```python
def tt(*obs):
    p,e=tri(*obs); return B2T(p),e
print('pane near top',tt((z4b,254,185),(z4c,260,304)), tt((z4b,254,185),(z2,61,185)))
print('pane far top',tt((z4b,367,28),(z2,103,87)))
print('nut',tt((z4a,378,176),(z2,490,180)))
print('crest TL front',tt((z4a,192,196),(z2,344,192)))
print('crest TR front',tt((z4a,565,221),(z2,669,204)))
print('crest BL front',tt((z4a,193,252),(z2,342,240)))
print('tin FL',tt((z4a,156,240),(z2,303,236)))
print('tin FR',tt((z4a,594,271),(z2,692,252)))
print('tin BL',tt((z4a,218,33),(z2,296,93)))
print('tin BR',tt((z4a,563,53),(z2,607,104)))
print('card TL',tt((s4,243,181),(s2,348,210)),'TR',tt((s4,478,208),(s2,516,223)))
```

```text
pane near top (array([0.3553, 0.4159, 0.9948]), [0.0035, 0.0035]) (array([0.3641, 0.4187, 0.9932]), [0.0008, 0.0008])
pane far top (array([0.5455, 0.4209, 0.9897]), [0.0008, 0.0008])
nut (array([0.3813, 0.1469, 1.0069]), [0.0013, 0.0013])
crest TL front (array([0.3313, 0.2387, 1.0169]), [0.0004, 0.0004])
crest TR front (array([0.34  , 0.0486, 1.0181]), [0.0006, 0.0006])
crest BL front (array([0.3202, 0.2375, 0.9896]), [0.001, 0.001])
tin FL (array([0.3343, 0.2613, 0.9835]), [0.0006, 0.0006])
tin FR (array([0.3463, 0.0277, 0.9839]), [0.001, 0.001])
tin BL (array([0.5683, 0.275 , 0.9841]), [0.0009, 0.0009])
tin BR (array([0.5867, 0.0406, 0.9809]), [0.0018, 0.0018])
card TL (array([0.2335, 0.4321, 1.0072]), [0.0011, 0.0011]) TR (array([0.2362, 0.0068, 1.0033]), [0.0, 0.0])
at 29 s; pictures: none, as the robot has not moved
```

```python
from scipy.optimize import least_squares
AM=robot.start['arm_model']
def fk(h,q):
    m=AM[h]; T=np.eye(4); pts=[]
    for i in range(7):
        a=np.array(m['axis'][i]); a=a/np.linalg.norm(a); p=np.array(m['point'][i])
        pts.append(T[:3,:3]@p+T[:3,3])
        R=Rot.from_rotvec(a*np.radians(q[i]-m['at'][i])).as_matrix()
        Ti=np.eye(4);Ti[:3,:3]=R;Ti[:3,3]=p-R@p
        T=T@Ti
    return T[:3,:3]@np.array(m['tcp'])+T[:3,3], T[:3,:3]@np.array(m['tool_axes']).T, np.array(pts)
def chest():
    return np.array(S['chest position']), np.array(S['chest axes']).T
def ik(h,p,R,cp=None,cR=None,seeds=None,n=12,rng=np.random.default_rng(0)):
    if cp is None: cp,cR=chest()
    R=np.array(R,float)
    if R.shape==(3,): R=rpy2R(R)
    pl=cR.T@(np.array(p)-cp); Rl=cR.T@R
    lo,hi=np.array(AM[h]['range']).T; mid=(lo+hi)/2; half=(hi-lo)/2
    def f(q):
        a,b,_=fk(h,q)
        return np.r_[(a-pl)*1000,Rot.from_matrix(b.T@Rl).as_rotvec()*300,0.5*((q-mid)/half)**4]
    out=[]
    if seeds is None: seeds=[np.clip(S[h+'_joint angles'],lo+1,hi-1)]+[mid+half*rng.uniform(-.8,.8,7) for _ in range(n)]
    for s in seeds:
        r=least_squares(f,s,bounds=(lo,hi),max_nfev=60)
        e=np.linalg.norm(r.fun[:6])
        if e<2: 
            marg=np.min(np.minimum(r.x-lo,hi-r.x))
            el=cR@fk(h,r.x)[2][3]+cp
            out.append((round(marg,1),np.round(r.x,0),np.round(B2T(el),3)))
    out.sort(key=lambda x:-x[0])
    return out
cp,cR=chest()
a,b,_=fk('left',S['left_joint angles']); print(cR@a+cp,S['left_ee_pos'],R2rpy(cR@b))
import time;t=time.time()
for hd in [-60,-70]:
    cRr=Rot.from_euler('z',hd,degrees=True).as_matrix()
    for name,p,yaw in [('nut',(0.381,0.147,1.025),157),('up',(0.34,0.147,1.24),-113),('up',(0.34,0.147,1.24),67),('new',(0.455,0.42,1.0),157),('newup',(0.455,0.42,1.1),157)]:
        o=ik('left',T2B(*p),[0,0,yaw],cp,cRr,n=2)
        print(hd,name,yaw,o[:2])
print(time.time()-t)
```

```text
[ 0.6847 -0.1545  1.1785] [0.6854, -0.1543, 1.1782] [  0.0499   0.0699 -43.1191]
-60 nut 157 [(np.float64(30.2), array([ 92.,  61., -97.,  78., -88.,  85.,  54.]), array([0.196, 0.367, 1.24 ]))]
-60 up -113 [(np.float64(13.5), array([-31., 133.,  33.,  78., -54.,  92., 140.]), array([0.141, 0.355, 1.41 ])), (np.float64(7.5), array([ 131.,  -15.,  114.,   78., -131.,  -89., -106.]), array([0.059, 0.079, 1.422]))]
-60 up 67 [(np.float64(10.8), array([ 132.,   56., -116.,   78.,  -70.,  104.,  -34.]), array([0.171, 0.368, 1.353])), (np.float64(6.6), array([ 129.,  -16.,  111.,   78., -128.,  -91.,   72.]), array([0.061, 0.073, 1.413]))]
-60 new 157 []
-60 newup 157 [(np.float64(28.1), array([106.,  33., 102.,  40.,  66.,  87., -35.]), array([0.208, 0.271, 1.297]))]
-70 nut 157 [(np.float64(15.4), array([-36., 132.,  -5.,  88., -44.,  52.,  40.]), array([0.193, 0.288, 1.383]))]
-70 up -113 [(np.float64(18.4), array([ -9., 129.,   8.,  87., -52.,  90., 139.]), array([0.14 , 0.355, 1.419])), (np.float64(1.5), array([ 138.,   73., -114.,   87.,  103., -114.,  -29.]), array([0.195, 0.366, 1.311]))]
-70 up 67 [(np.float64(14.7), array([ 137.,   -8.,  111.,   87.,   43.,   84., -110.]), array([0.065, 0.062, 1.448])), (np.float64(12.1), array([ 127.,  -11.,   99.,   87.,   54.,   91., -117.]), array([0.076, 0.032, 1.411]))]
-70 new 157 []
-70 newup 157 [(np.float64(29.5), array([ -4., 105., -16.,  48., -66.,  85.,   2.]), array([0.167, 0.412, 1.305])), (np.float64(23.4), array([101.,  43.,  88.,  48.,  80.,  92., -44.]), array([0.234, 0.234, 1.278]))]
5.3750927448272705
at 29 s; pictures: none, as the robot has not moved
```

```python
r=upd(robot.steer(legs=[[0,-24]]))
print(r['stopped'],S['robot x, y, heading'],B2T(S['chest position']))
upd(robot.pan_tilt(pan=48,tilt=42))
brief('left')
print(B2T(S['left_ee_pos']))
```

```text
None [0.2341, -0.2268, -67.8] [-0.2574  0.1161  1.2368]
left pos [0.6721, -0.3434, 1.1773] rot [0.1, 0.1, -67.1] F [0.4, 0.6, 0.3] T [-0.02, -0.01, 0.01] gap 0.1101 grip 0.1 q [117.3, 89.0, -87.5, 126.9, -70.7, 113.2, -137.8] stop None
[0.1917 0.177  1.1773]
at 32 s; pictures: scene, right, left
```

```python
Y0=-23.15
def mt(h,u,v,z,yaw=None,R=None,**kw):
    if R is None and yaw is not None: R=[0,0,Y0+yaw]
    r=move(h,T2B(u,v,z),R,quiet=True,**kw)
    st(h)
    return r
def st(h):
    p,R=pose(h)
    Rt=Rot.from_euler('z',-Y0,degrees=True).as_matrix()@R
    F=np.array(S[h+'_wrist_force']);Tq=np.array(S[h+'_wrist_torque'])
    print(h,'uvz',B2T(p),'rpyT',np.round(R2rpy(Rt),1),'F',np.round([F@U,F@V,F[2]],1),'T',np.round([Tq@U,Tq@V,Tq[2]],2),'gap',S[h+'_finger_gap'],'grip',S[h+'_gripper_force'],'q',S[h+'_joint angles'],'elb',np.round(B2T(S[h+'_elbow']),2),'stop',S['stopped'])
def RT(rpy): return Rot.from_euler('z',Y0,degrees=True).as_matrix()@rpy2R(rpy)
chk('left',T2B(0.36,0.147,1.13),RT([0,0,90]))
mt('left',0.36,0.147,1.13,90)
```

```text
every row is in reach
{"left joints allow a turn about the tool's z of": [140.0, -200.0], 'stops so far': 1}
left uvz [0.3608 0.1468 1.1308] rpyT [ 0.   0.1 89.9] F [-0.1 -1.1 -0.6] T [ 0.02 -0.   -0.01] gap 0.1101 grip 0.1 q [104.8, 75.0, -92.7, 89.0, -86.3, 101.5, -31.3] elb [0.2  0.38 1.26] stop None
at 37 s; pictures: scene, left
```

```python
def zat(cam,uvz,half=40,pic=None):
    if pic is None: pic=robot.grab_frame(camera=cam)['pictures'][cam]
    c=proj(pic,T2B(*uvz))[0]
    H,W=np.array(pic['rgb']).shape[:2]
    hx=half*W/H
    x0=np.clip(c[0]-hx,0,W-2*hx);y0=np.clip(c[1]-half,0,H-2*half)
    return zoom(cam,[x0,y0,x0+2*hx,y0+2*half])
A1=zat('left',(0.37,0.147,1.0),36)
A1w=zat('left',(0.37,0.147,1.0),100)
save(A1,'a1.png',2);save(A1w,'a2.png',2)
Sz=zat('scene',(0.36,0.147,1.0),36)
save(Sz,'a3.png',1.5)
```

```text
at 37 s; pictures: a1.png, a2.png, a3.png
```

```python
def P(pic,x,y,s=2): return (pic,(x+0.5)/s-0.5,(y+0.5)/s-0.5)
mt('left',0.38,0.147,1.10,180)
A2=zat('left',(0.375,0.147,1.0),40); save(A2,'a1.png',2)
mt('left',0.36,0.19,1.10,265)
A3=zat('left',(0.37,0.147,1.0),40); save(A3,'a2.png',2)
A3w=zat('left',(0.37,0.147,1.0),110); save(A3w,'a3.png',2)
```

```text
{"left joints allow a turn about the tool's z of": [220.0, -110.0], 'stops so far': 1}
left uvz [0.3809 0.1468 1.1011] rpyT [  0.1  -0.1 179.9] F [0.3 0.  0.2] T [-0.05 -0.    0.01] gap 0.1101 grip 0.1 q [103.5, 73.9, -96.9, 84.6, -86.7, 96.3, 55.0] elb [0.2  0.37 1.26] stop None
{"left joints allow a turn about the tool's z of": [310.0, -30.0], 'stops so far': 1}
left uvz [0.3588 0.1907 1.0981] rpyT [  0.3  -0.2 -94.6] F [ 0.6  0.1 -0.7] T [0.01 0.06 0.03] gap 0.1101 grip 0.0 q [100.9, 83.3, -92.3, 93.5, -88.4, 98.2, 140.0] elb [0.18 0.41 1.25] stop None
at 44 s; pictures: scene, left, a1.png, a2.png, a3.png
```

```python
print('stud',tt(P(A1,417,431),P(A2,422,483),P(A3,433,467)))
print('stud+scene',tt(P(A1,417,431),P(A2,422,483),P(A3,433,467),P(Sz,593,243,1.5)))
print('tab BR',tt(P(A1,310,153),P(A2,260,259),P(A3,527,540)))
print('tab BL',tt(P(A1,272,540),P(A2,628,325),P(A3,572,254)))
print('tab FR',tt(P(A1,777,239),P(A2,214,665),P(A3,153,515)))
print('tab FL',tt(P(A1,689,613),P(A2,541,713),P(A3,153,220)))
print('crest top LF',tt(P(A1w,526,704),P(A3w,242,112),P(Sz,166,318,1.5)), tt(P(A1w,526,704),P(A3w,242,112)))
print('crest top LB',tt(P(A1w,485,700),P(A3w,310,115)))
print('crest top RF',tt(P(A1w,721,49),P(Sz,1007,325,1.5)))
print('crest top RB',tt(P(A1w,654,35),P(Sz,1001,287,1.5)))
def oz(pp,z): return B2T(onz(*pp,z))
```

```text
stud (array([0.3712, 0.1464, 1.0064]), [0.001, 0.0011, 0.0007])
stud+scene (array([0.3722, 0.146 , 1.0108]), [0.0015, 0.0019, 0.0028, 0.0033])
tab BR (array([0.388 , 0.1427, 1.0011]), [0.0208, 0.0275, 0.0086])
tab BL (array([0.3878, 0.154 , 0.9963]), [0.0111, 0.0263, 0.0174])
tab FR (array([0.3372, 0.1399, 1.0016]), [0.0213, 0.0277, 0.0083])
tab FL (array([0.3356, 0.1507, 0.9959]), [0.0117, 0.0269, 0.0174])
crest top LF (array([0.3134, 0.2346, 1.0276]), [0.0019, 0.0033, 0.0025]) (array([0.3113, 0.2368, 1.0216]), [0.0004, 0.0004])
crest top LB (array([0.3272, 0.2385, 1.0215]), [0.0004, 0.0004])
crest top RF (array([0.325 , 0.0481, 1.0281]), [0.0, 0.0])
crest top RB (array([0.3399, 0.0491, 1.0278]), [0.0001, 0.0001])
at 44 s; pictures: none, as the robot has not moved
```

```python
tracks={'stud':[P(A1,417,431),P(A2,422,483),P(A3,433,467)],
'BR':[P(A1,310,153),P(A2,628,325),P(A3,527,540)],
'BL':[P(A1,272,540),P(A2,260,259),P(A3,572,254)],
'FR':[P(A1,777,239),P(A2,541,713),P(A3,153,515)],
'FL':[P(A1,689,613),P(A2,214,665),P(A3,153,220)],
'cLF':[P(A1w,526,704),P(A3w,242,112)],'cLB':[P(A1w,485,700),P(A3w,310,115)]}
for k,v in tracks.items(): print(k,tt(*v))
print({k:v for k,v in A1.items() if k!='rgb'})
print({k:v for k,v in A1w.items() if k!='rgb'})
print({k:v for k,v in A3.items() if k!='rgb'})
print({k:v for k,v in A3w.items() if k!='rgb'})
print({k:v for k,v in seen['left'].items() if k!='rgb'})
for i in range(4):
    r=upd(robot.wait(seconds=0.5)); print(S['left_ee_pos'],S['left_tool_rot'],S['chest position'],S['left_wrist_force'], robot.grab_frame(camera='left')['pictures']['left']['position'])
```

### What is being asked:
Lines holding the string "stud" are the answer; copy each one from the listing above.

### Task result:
print('stud',tt(P(A1,417,431),P(A2,422,483),P(A3,433,467)))
print('stud+scene',tt(P(A1,417,431),P(A2,422,483),P(A3,433,467),P(Sz,593,243,1.5)))
stud (array([0.3712, 0.1464, 1.0064]), [0.001, 0.0011, 0.0007])
stud+scene (array([0.3722, 0.146 , 1.0108]), [0.0015, 0.0019, 0.0028, 0.0033])
tracks={'stud':[P(A1,417,431),P(A2,422,483),P(A3,433,467)],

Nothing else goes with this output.